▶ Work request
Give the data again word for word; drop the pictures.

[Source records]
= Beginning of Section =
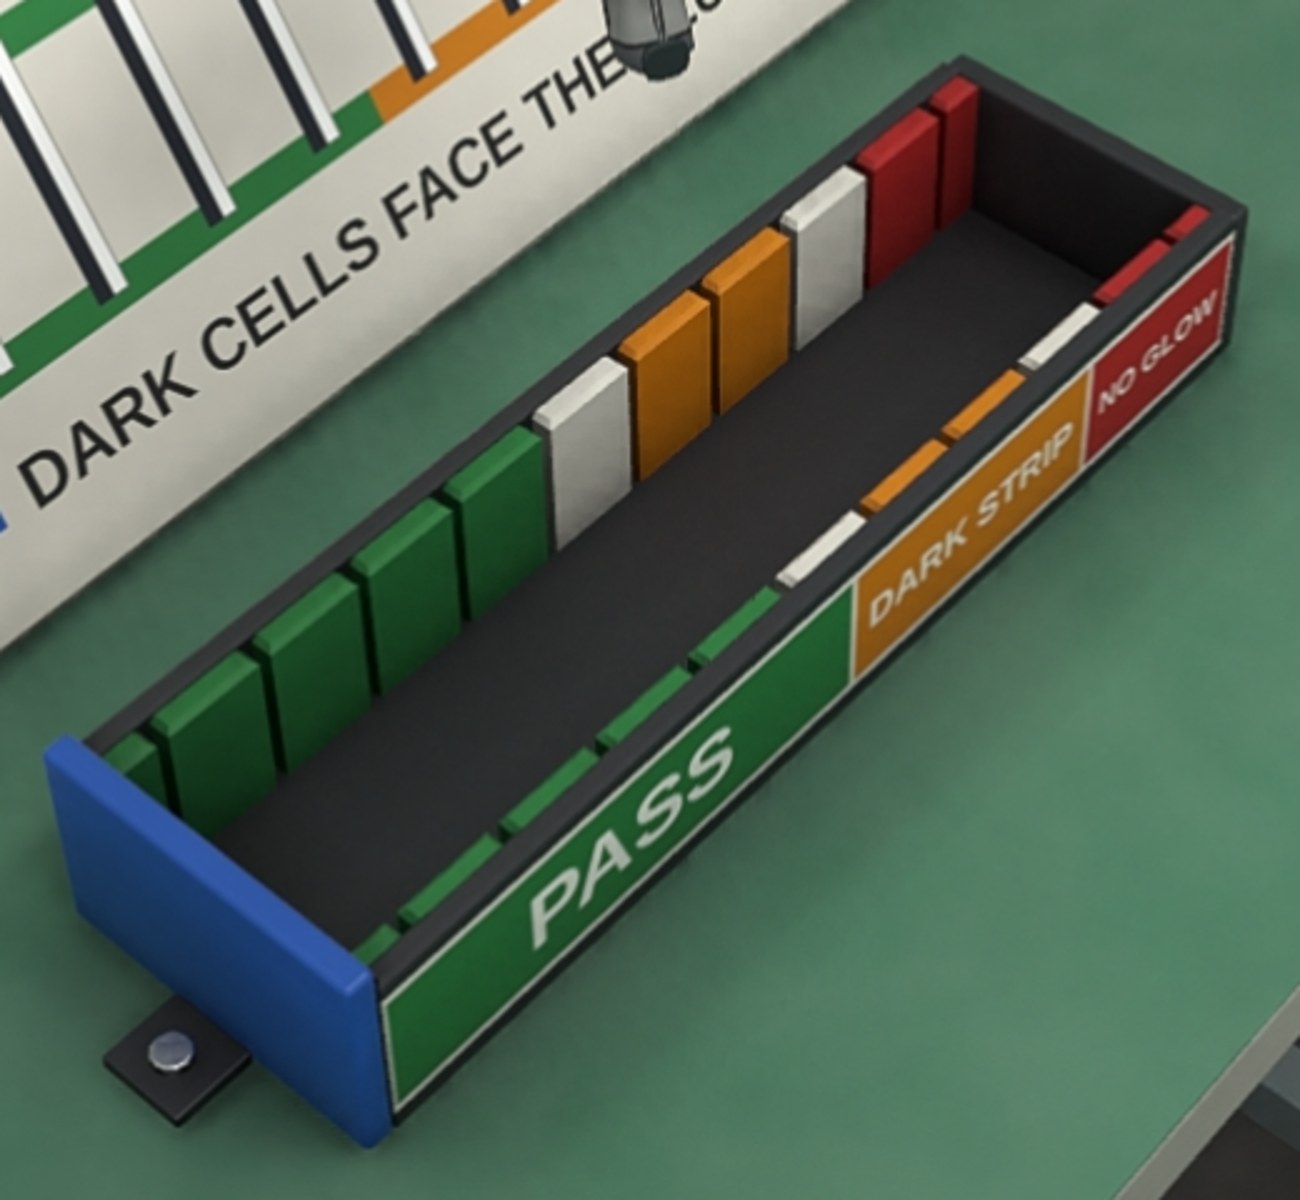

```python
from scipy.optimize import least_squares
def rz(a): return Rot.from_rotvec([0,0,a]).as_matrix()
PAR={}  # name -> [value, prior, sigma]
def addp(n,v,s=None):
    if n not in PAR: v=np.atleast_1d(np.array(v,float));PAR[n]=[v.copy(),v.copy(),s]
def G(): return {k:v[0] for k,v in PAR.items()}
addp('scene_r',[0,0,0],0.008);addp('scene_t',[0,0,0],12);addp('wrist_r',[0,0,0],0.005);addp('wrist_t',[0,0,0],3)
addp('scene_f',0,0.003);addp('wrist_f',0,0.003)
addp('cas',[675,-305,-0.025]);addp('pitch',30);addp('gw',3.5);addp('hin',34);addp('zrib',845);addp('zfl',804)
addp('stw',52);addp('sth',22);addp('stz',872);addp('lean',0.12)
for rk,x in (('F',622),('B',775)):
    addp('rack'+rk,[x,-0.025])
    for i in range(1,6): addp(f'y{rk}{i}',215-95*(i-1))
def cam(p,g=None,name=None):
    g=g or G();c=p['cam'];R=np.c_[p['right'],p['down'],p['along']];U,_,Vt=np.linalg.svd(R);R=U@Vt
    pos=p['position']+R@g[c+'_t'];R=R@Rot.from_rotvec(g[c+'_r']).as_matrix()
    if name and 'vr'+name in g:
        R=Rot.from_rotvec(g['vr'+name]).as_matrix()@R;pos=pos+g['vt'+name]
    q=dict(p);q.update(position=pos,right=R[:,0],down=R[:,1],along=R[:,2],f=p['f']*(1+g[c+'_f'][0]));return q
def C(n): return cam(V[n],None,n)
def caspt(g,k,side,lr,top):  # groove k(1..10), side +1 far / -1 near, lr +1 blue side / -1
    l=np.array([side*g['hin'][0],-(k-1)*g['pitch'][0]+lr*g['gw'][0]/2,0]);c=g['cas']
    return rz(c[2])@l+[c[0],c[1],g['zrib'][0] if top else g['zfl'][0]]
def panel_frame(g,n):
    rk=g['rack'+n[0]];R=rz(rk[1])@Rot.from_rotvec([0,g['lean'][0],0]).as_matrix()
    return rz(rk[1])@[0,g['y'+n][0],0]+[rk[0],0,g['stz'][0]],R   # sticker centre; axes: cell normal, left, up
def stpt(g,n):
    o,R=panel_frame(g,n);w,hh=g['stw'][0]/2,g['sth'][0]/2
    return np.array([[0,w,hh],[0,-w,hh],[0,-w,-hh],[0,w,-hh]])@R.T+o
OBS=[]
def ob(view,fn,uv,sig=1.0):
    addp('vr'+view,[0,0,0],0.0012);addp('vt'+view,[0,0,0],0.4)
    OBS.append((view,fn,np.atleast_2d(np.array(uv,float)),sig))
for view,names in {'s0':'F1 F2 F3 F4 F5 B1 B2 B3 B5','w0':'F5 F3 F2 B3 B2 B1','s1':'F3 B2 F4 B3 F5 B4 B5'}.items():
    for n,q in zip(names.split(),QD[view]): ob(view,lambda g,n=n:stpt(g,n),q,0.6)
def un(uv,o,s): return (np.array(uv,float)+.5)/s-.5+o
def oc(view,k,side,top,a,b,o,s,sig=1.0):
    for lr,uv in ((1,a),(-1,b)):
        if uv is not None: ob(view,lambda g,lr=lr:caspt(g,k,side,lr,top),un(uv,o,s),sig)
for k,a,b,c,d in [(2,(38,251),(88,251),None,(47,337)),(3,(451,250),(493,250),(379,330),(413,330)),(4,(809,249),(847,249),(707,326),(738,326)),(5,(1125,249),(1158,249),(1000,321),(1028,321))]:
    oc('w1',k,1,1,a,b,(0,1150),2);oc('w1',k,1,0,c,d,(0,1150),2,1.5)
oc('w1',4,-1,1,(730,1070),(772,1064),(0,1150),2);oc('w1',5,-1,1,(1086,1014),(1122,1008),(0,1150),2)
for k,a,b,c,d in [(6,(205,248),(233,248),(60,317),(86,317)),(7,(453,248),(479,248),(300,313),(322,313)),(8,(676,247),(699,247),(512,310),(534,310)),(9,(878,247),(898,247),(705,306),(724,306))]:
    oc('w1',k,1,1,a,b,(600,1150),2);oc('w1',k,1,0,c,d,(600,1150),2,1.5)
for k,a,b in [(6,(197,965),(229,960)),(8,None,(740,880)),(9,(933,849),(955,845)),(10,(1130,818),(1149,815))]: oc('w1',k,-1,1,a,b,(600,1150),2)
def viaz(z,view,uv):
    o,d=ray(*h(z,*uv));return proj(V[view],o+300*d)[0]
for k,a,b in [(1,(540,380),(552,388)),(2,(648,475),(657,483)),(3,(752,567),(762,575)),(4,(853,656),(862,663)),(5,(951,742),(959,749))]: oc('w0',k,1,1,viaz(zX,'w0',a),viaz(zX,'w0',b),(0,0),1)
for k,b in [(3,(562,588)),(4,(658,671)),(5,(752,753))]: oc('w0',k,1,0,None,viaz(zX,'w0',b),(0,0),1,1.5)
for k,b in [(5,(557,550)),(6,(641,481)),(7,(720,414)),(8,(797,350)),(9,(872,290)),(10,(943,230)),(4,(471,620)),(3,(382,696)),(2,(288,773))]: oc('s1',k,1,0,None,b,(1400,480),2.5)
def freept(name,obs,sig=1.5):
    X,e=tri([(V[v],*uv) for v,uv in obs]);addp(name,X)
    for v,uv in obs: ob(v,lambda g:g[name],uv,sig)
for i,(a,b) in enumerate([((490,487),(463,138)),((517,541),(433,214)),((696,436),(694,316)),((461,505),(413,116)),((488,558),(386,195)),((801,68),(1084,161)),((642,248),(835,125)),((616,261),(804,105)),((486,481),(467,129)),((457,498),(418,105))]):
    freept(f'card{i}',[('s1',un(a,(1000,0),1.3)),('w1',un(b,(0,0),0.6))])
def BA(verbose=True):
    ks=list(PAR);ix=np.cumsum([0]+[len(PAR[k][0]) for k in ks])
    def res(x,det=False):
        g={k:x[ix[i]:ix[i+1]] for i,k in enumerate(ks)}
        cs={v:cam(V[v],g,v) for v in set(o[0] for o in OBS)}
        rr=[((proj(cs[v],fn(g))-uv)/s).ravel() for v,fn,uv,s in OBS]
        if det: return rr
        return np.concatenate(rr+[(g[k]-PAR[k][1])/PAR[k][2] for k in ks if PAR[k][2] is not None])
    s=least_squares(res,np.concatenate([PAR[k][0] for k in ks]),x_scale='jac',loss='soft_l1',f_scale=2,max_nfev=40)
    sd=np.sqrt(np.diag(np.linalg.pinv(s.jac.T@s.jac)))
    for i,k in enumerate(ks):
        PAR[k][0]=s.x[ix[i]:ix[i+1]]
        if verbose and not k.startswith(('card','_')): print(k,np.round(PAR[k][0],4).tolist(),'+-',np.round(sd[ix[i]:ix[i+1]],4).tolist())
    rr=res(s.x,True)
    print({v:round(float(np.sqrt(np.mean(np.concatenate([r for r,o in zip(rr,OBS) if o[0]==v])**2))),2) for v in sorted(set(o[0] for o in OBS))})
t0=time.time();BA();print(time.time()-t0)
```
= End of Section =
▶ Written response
```python
from scipy.optimize import least_squares
def rz(a): return Rot.from_rotvec([0,0,a]).as_matrix()
PAR={}  # name -> [value, prior, sigma]
def addp(n,v,s=None):
    if n not in PAR: v=np.atleast_1d(np.array(v,float));PAR[n]=[v.copy(),v.copy(),s]
def G(): return {k:v[0] for k,v in PAR.items()}
addp('scene_r',[0,0,0],0.008);addp('scene_t',[0,0,0],12);addp('wrist_r',[0,0,0],0.005);addp('wrist_t',[0,0,0],3)
addp('scene_f',0,0.003);addp('wrist_f',0,0.003)
addp('cas',[675,-305,-0.025]);addp('pitch',30);addp('gw',3.5);addp('hin',34);addp('zrib',845);addp('zfl',804)
addp('stw',52);addp('sth',22);addp('stz',872);addp('lean',0.12)
for rk,x in (('F',622),('B',775)):
    addp('rack'+rk,[x,-0.025])
    for i in range(1,6): addp(f'y{rk}{i}',215-95*(i-1))
def cam(p,g=None,name=None):
    g=g or G();c=p['cam'];R=np.c_[p['right'],p['down'],p['along']];U,_,Vt=np.linalg.svd(R);R=U@Vt
    pos=p['position']+R@g[c+'_t'];R=R@Rot.from_rotvec(g[c+'_r']).as_matrix()
    if name and 'vr'+name in g:
        R=Rot.from_rotvec(g['vr'+name]).as_matrix()@R;pos=pos+g['vt'+name]
    q=dict(p);q.update(position=pos,right=R[:,0],down=R[:,1],along=R[:,2],f=p['f']*(1+g[c+'_f'][0]));return q
def C(n): return cam(V[n],None,n)
def caspt(g,k,side,lr,top):  # groove k(1..10), side +1 far / -1 near, lr +1 blue side / -1
    l=np.array([side*g['hin'][0],-(k-1)*g['pitch'][0]+lr*g['gw'][0]/2,0]);c=g['cas']
    return rz(c[2])@l+[c[0],c[1],g['zrib'][0] if top else g['zfl'][0]]
def panel_frame(g,n):
    rk=g['rack'+n[0]];R=rz(rk[1])@Rot.from_rotvec([0,g['lean'][0],0]).as_matrix()
    return rz(rk[1])@[0,g['y'+n][0],0]+[rk[0],0,g['stz'][0]],R   # sticker centre; axes: cell normal, left, up
def stpt(g,n):
    o,R=panel_frame(g,n);w,hh=g['stw'][0]/2,g['sth'][0]/2
    return np.array([[0,w,hh],[0,-w,hh],[0,-w,-hh],[0,w,-hh]])@R.T+o
OBS=[]
def ob(view,fn,uv,sig=1.0):
    addp('vr'+view,[0,0,0],0.0012);addp('vt'+view,[0,0,0],0.4)
    OBS.append((view,fn,np.atleast_2d(np.array(uv,float)),sig))
for view,names in {'s0':'F1 F2 F3 F4 F5 B1 B2 B3 B5','w0':'F5 F3 F2 B3 B2 B1','s1':'F3 B2 F4 B3 F5 B4 B5'}.items():
    for n,q in zip(names.split(),QD[view]): ob(view,lambda g,n=n:stpt(g,n),q,0.6)
def un(uv,o,s): return (np.array(uv,float)+.5)/s-.5+o
def oc(view,k,side,top,a,b,o,s,sig=1.0):
    for lr,uv in ((1,a),(-1,b)):
        if uv is not None: ob(view,lambda g,lr=lr:caspt(g,k,side,lr,top),un(uv,o,s),sig)
for k,a,b,c,d in [(2,(38,251),(88,251),None,(47,337)),(3,(451,250),(493,250),(379,330),(413,330)),(4,(809,249),(847,249),(707,326),(738,326)),(5,(1125,249),(1158,249),(1000,321),(1028,321))]:
    oc('w1',k,1,1,a,b,(0,1150),2);oc('w1',k,1,0,c,d,(0,1150),2,1.5)
oc('w1',4,-1,1,(730,1070),(772,1064),(0,1150),2);oc('w1',5,-1,1,(1086,1014),(1122,1008),(0,1150),2)
for k,a,b,c,d in [(6,(205,248),(233,248),(60,317),(86,317)),(7,(453,248),(479,248),(300,313),(322,313)),(8,(676,247),(699,247),(512,310),(534,310)),(9,(878,247),(898,247),(705,306),(724,306))]:
    oc('w1',k,1,1,a,b,(600,1150),2);oc('w1',k,1,0,c,d,(600,1150),2,1.5)
for k,a,b in [(6,(197,965),(229,960)),(8,None,(740,880)),(9,(933,849),(955,845)),(10,(1130,818),(1149,815))]: oc('w1',k,-1,1,a,b,(600,1150),2)
def viaz(z,view,uv):
    o,d=ray(*h(z,*uv));return proj(V[view],o+300*d)[0]
for k,a,b in [(1,(540,380),(552,388)),(2,(648,475),(657,483)),(3,(752,567),(762,575)),(4,(853,656),(862,663)),(5,(951,742),(959,749))]: oc('w0',k,1,1,viaz(zX,'w0',a),viaz(zX,'w0',b),(0,0),1)
for k,b in [(3,(562,588)),(4,(658,671)),(5,(752,753))]: oc('w0',k,1,0,None,viaz(zX,'w0',b),(0,0),1,1.5)
for k,b in [(5,(557,550)),(6,(641,481)),(7,(720,414)),(8,(797,350)),(9,(872,290)),(10,(943,230)),(4,(471,620)),(3,(382,696)),(2,(288,773))]: oc('s1',k,1,0,None,b,(1400,480),2.5)
def freept(name,obs,sig=1.5):
    X,e=tri([(V[v],*uv) for v,uv in obs]);addp(name,X)
    for v,uv in obs: ob(v,lambda g:g[name],uv,sig)
for i,(a,b) in enumerate([((490,487),(463,138)),((517,541),(433,214)),((696,436),(694,316)),((461,505),(413,116)),((488,558),(386,195)),((801,68),(1084,161)),((642,248),(835,125)),((616,261),(804,105)),((486,481),(467,129)),((457,498),(418,105))]):
    freept(f'card{i}',[('s1',un(a,(1000,0),1.3)),('w1',un(b,(0,0),0.6))])
def BA(verbose=True):
    ks=list(PAR);ix=np.cumsum([0]+[len(PAR[k][0]) for k in ks])
    def res(x,det=False):
        g={k:x[ix[i]:ix[i+1]] for i,k in enumerate(ks)}
        cs={v:cam(V[v],g,v) for v in set(o[0] for o in OBS)}
        rr=[((proj(cs[v],fn(g))-uv)/s).ravel() for v,fn,uv,s in OBS]
        if det: return rr
        return np.concatenate(rr+[(g[k]-PAR[k][1])/PAR[k][2] for k in ks if PAR[k][2] is not None])
    s=least_squares(res,np.concatenate([PAR[k][0] for k in ks]),x_scale='jac',loss='soft_l1',f_scale=2,max_nfev=40)
    sd=np.sqrt(np.diag(np.linalg.pinv(s.jac.T@s.jac)))
    for i,k in enumerate(ks):
        PAR[k][0]=s.x[ix[i]:ix[i+1]]
        if verbose and not k.startswith(('card','_')): print(k,np.round(PAR[k][0],4).tolist(),'+-',np.round(sd[ix[i]:ix[i+1]],4).tolist())
    rr=res(s.x,True)
    print({v:round(float(np.sqrt(np.mean(np.concatenate([r for r,o in zip(rr,OBS) if o[0]==v])**2))),2) for v in sorted(set(o[0] for o in OBS))})
t0=time.time();BA();print(time.time()-t0)
```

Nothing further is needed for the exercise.